As a busy seaside town, St Ives is unsurprisingly home to thousands of gulls from a number of different species, with the Herring Gull being the species that most consider the archetypal 'seagull'. Herring Gulls can live for over 30 years and normally form lifelong pairings, and as a result they are typically fierce protectors of their offspring. Like any animal in its infancy, seagull chicks rely on their parents as a food source and with the huge influx of visitors to St Ives over the summer months, gulls will quite happily swoop down and snaffle up a few of your chips whilst you sit admiring the view.

In St Ives, the gulls' propensity for daylight robbery has become an increasing problem for summer revellers, and the St Ives Business Improvement District (BID) have begun to take steps to ensure the town's image as a holiday destination is not affected by hungry Herring Gulls.

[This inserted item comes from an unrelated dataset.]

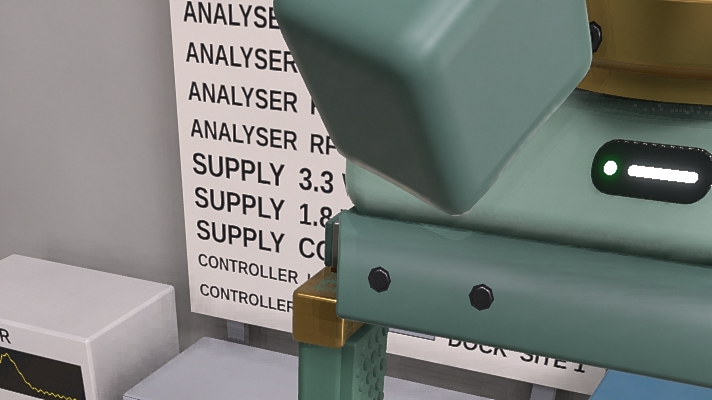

Enter - 'The Daily Gull'. This 'newspaper' is a large printed sheet of greaseproof wrap for takeaways on the sea front, produced by St Ives BID in collaboration with Dr Viola Ross-Smith, a seabird expert from the British Trust for Ornithology (BTO). The wrapping has been offering visitors hints and tips on understanding gulls, especially their warning calls.

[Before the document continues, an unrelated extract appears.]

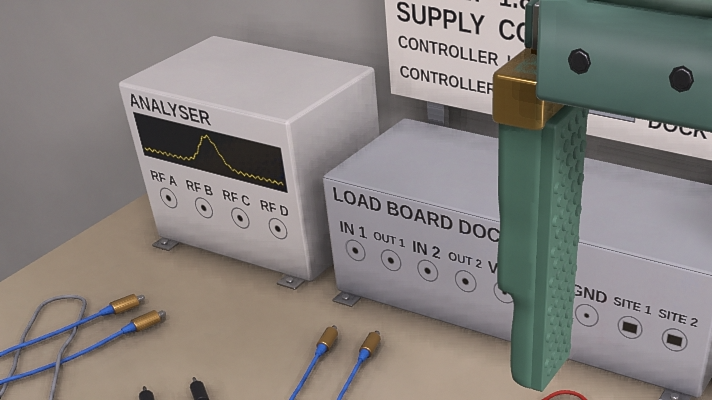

Frustratingly, learning 'gull language' doesn't actually mean you can communicate with seagulls, but it may help you identify the intentions of a nearby gull and give you time to scarper before a confrontation erupts.

The trick to keeping your picnic safe is awareness. Here are the Daily Gull's top 5 tips:

1.Look up, make eye contact and acknowledge the gulls.

2.Never share your food with gulls – check out the many signs around town.

3.Clear away your litter as much as possible – take your plates with leftover food back into cafes instead of leaving them for the gulls to feast on

4.Gulls are not 'attacking' when they dive for food. A competitive feeding frenzy might seem like an 'attack', but it isn't. Gulls only attack when their eggs or chicks are in danger.

5.Learn the language. Take a look at the list below and check out the signs around town for more tips on ensuring that gulls don't bother you when you're eating.

4 typical gull calls you can recognise:

1.The Long Call (head back, loud call, beak wide open): Often a warning to other gulls that this particular patch of territory (or restaurant table) belongs to a gull pair. Wings can be held up and out to warn other gulls who land nearby. This call can appear 'contagious' and spread through a group of gulls.

2.The Mew (a little like a cat): An affectionate bonding call exchanged between pairs of gulls when one returns to the nest after foraging.

3.The Machine Gun call (short, persistent bursts): This is the gull call for danger and one that humans must heed. A bird makes this call when it sees a threat – perhaps a dog or human too close to its nest. This call can precede dive-bombing close to heads or (rarely) a 'poo run', so it pays to look up to see where the sound is coming from and move away from the bird if it is calling persistently, particularly if it's in flight.

4.The Whine : This is the sound a chick makes when it's begging, and is a sign that any adults nearby could be territorial.

Seagulls are not aggressive animals, they have just unfortunately become accustomed to humans as a source of food. Stay aware and vigilant to their behaviour and you will have yourself a fine harbourside picnic - one that you don't have to share with the Herring Gull population.